The Pebble claim sits at the headwaters of two major salmon spawning rivers, the Nushagak and Kvichak, which flow into Bristol Bay, the largest and most profitable salmon fishery in the world. The mining company promises unprecedented technological feats to secure mine tailings and contain dangerous, contaminated water behind dams up to 740 feet high. But members of the half-billion a year salmon industry are worried. The sport fishing industry, environmental organizations, and Alaska Native groups reliant on subsistence fishing have joined them in resisting exploitation of the deposit.
Pebble has the potential to become one of the largest mines in the world, holding an estimated 80.6 billion pounds of copper and smaller amounts of gold, molybdenum, silver, rhenium and palladium worth 300-500 billion dollars. The ore also contains sulfides, which will be exposed to the elements by the digging and crushing of the mining process. Without stringent mitigation, sulfuric acid drainage from the mine will profoundly change the chemistry of the watershed. Pebble Partnership is cagy about its exact plans for the site, but it is likely that the open pit mine would cover two square miles and would require an enormous amount of power from a source yet to be identified.

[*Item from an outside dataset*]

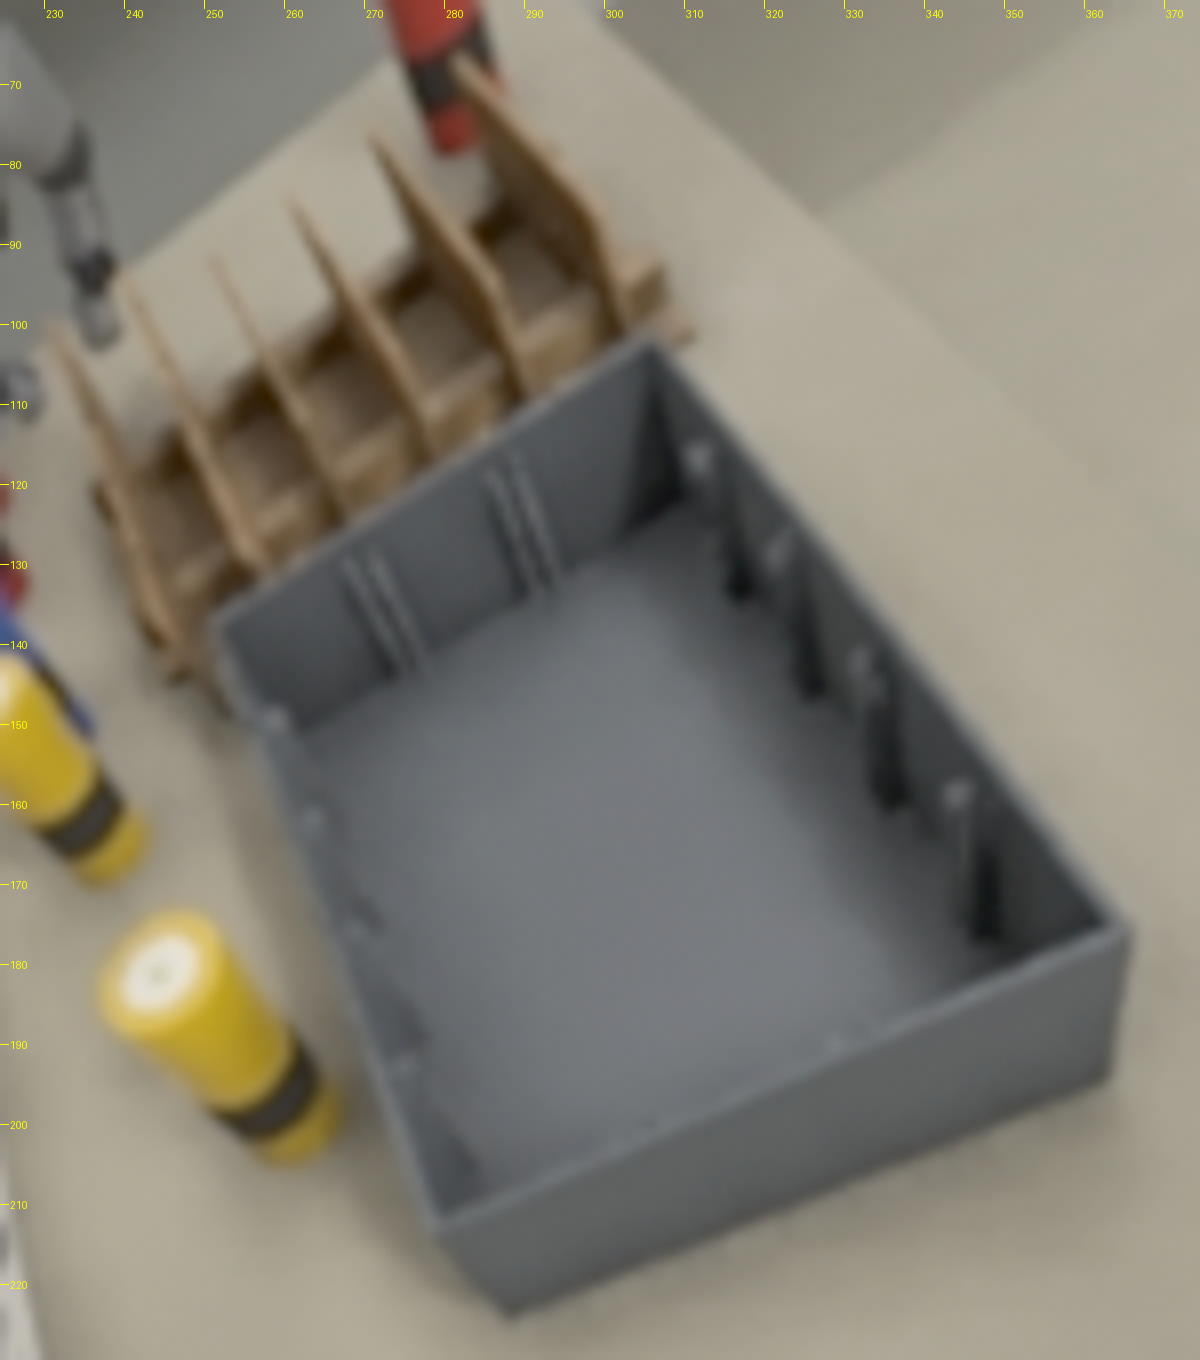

During the public forum, CEO Shively offered the Fraser River near Vancouver, British Columbia, as evidence that salmon and mining can coexist. Not everyone agrees. The Fraser had an unexplained record run of 36 million fish in 2010 after a decade of decline (2009’s run was below 2 million). The river hosts two copper mines, including Highland Valley, the largest copper mine in Canada, in operation since the 1970s.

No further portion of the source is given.